Companies covered by 340B can choose to distribute 340 B drugs to patients through contract pharmacy services, an agreement by which the company covered by 340B signs a written contract with a pharmacy for the provision of pharmacy services. The use of an individual contract pharmacy or several contract pharmacies is optional and a company concerned should first determine its pharmacy needs and the appropriate distribution mechanism for these services when deciding whether or not to use a contracted pharmacy. The written contract should identify all pharmaceutical sites and covered company sites that will use the 340B drugs. HRSA recommends that the written agreement contain all essential elements of the contract pharmacy guidelines (75 Fed. Reg. 10272 (March 5, 2010). Contract pharmacies must register for the 340B program and be listed on 340B OPAIS before spending 340B drugs on behalf of an insured company. Insured companies are responsible for ensuring that all requirements of the 340B program are met. Contract pharmacies must develop Medicaid (i.e. no 340B drugs for Medicaid patients), unless the company concerned has reached an agreement with the state-run Medicaid agency to avoid double discounts. The covered company must notify HRSA of these agreements. The checklist of the carve-in requirement of the covered entity contains information on the determination of the carve-in authorization.
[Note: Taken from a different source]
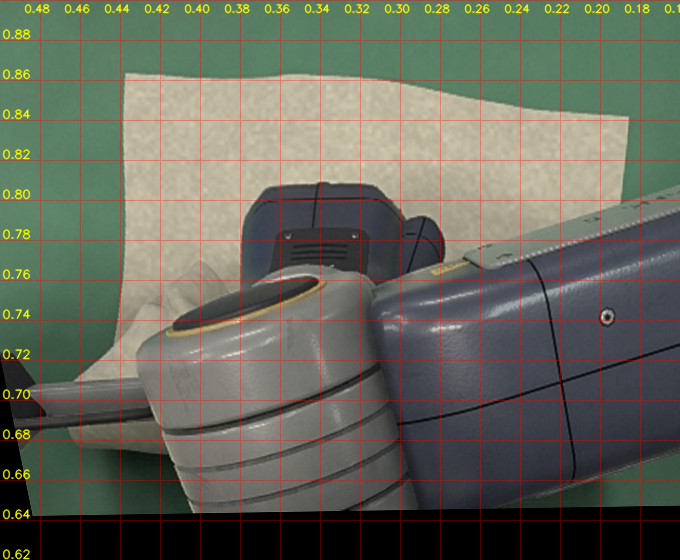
Carve-in Contractual Pharmacies Requests must be made to OPAexclusion@hrsa.gov. The answer to all elements of the checklist makes it easy to record smoothly. Carve-in applications will be reviewed by HRSA and, upon approval and on 340B OPAIS, will be listed as a carve-in, the company may begin setting up pharmacies early in the following quarter. Please contact the 340B Prime Vendor Program (PVP) for more information on contract pharmacies. If contract pharmacies are not properly listed in 340B OPAIS, this may result in pharmacies withdrawing from the 340B program. HRSA reserves the right to request clarification documents at any time or verify compliance. Section 340B (a) (1) of the Public Health Service Act (PHSA) stipulates that the Minister of Health and Human Services (the Secretary) enters into a pharmaceutical price agreement (AAE) with each manufacturer in which the manufacturer agrees to charge a price for covered outpatient drugs not exceeding a statutory amount (340 B). This requirement applies to all ENFs that receive federal bonuses – active grants, cooperation agreements and purchase contracts – of more than $10 million for any period during the execution period of an award/arbitration project. Grants Policy Bulletin: Legislative mandates in Grants Management for Fy 2020 (PDF – 398 KB) Legal provisions limiting the use of funds for grants and cooperation agreements for GJ 2020. In a contract pharmacy, the registered entity retains responsibility for preventing diversions and duplication, keeping verifiable records, and meeting all other requirements of the 340B Drug Pricing Program (340B Program).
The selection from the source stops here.